This is one that had passed me by but, with the remake out this year (which I’ve also, so far, missed), it made it on to my “fun easy trash to watch’ list but pleasantly surprised me; yes, it was trashy but it wasn’t just good fun being a little more complex than I at first thought.
I grew up reading 2000AD comic, so was well acquainted with Judge Dredd, and this film clearly takes that template of a robotic uber-cop, pitiless and indestructible, and gives it both an origin story and a pathos. It also lays down plenty of templates of its own, for other sci-fi to draw on later, District 13 being an obvious one to me, taking its basic plot of corrupt developers in league with crooks in a future dystopia. The Robocop’s view of the world is also something that you see in numerous other films and tv shows (though this also borrowed from Terminator, and there is also a repeating section where news and adverts are shown, to give us a vision of this future world, in all its shallowness.
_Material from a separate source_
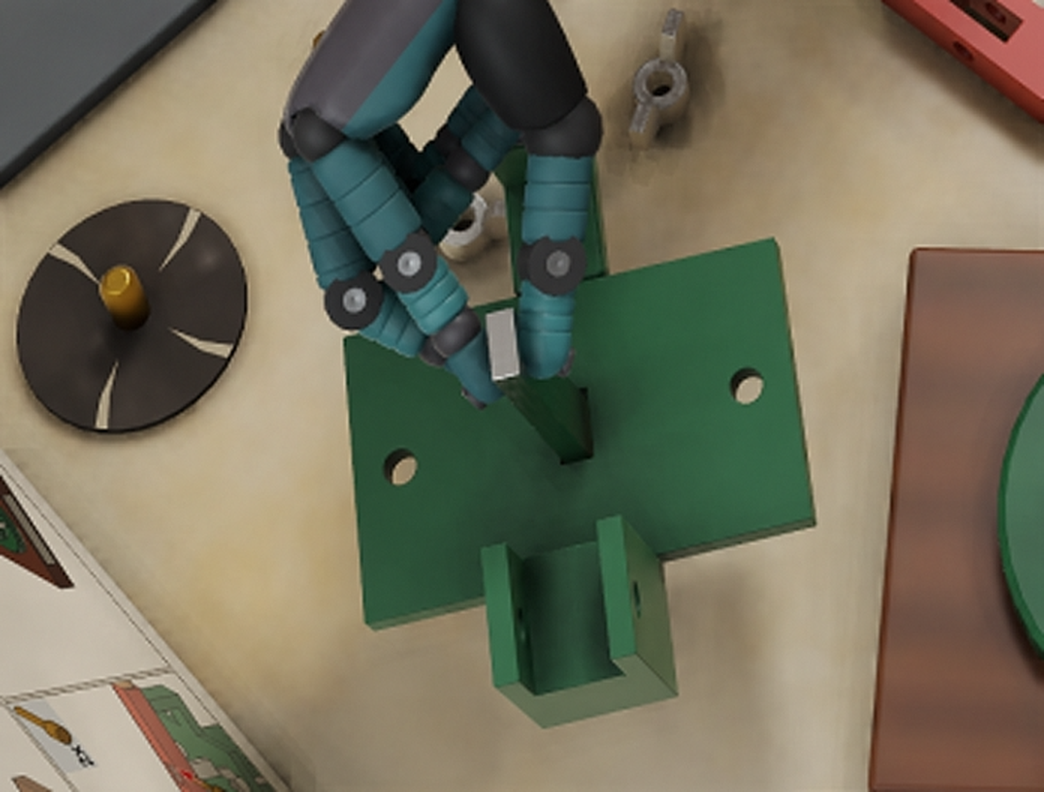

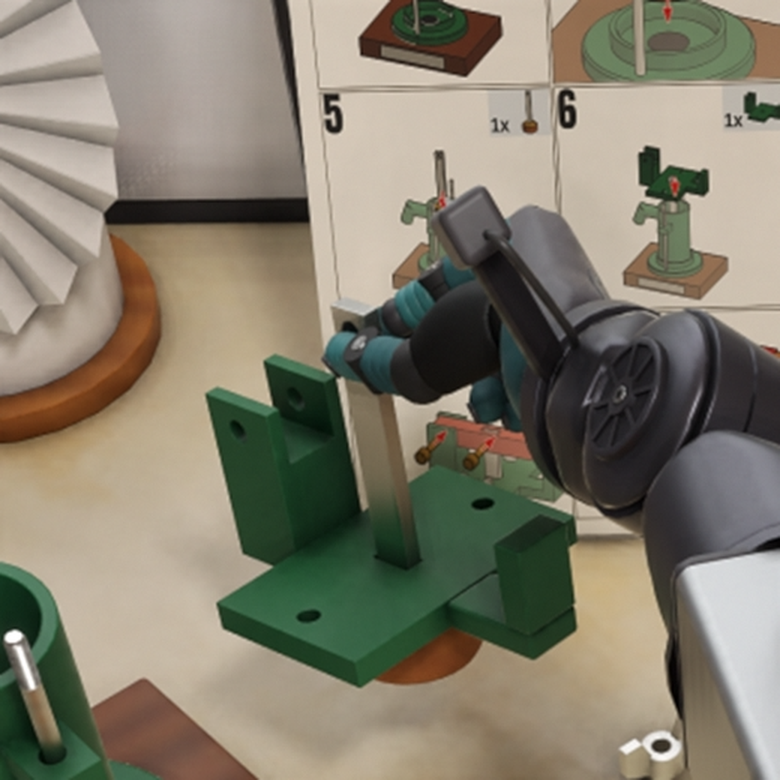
In a future Detroit, the police force is largely being run by OCP, a private company that also has plans for a major development project, yet also seems happy for the criminals to have the upper hand over the police, though there are plans to introduce robot police. One of these, an extremely sinister and martial form of policing, is demonstrated spectacularly unsuccessfully at an OCP board meeting. This failure severely embarrasses the OCP vice president, Dick Jones (Ronny cox) and gives a younger executive, Bob Morton (Miguel Ferrer) the opportunity to advance his own project and, maybe, to unseat Jones.
Meanwhile, Alex Murphy (Peter Weller) is a good cop entering a really bad precinct, where he is partnered with Anne Lewis (Nancy Allen, looking particularly 1980s), pretty much a super-cop herself. On their first patrol, they encounter a group of thieves making their getaway and chase them to a warehouse where Murphy is brutally murdered, Lewis unable to help. The criminals get away and, shortly afterwards, the first Robocop appears, his face looking rather familiar.
Over the course of the film, we see the corruption of OCP go far deeper than was immediately apparent (even if we could guess) and the immorality of the very concept of the Robocop, as well as sadness of this particular one, as memories start to return (despite his programming). Weller’s unusual face makes him easy to recognise, rarely having to remove his helmet for us to do so. Some of the effects are pretty ropey, and the end of the movie does descend into standard, maybe sub-par, shoot-em-up fare, actually laughable at times. Still, with its subversive touches and moments of subtlety, this was far better than I’d expected.